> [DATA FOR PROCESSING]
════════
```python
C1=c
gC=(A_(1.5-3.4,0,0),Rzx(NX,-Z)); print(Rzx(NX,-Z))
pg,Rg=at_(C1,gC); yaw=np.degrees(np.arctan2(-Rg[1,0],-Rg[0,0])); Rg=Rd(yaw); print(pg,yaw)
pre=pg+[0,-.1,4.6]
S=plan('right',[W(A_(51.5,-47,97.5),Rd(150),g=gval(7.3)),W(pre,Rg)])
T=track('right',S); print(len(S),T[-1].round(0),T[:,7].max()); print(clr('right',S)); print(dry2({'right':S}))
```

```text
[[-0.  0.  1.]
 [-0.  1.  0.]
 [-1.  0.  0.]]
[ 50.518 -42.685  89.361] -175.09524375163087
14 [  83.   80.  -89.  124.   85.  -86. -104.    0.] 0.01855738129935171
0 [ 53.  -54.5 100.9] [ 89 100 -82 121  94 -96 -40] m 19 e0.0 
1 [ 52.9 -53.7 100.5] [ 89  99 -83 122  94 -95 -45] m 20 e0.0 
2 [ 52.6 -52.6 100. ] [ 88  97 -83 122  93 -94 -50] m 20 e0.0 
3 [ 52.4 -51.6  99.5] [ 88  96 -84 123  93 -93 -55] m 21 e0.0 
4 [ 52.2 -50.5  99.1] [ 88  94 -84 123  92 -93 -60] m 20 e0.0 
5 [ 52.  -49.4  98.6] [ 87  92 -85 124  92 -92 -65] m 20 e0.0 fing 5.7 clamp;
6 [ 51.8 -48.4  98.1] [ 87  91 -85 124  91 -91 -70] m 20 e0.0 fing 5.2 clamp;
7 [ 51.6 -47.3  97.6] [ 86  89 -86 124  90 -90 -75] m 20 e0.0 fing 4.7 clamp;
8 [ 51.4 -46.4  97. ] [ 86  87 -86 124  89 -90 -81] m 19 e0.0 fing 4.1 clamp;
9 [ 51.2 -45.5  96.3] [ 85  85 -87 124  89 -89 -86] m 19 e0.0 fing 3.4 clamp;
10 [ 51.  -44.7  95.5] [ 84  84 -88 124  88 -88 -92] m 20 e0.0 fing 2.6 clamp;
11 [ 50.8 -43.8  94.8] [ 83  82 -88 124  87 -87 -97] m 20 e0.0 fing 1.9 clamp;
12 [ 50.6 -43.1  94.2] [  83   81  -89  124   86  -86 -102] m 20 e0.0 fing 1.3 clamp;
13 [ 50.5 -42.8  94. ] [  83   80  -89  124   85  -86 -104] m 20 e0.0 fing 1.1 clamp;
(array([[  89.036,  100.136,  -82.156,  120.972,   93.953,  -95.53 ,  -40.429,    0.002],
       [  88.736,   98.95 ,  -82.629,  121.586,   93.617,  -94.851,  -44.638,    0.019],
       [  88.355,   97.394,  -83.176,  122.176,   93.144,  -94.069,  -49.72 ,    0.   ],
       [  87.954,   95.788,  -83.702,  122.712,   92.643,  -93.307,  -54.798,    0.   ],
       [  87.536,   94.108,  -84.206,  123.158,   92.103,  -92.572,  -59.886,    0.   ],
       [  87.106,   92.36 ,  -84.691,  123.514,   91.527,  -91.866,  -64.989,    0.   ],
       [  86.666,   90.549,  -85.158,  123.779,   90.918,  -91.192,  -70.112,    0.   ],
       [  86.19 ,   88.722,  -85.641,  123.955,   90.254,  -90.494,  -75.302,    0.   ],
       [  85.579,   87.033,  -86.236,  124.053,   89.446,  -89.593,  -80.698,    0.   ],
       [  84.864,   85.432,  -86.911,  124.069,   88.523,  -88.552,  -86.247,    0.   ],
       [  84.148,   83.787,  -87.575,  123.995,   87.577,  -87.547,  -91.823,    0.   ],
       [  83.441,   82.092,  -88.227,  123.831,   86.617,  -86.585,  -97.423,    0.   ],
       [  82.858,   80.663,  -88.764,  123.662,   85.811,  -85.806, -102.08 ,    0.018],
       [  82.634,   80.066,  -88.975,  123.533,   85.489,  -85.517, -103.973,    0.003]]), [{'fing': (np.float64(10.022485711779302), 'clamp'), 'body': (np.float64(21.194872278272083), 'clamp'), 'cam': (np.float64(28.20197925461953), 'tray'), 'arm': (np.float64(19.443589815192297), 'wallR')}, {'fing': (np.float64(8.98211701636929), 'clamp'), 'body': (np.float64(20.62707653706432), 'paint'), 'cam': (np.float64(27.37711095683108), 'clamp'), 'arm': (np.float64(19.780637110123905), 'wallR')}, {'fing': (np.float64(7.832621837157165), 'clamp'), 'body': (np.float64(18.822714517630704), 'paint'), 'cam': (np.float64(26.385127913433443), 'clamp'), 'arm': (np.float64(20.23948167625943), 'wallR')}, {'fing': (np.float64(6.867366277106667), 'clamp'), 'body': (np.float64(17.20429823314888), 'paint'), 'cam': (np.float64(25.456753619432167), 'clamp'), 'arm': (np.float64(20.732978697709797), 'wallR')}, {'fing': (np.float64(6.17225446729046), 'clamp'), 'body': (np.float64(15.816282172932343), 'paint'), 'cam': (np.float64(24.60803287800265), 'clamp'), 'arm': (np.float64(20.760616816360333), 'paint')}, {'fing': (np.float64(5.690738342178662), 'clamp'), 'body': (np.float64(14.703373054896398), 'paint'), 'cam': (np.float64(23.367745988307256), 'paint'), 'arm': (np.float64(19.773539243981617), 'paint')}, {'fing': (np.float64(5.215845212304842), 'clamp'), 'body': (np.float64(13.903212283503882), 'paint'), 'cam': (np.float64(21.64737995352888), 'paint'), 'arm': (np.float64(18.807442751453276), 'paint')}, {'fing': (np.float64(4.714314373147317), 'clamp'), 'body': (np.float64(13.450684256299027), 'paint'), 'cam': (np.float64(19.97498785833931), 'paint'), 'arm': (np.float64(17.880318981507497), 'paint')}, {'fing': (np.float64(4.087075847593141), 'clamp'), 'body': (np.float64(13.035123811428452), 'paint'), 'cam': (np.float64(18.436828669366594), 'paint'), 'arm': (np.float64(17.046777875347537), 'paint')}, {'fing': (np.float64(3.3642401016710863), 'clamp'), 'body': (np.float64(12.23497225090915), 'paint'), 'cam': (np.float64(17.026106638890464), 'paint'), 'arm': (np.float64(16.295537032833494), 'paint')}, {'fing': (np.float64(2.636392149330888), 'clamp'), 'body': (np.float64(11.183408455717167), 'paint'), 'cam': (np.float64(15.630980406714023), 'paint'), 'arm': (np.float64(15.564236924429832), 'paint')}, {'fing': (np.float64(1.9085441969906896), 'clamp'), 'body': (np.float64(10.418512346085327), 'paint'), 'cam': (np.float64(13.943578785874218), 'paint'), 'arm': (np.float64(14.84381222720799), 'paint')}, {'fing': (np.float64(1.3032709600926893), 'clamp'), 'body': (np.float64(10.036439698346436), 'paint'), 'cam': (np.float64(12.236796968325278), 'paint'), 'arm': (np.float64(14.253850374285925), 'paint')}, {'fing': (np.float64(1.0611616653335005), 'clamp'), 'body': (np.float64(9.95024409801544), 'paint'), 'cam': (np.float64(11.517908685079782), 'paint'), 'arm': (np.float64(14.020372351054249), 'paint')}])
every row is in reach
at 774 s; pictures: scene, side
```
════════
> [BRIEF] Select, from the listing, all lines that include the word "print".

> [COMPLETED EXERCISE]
gC=(A_(1.5-3.4,0,0),Rzx(NX,-Z)); print(Rzx(NX,-Z))
pg,Rg=at_(C1,gC); yaw=np.degrees(np.arctan2(-Rg[1,0],-Rg[0,0])); Rg=Rd(yaw); print(pg,yaw)
T=track('right',S); print(len(S),T[-1].round(0),T[:,7].max()); print(clr('right',S)); print(dry2({'right':S}))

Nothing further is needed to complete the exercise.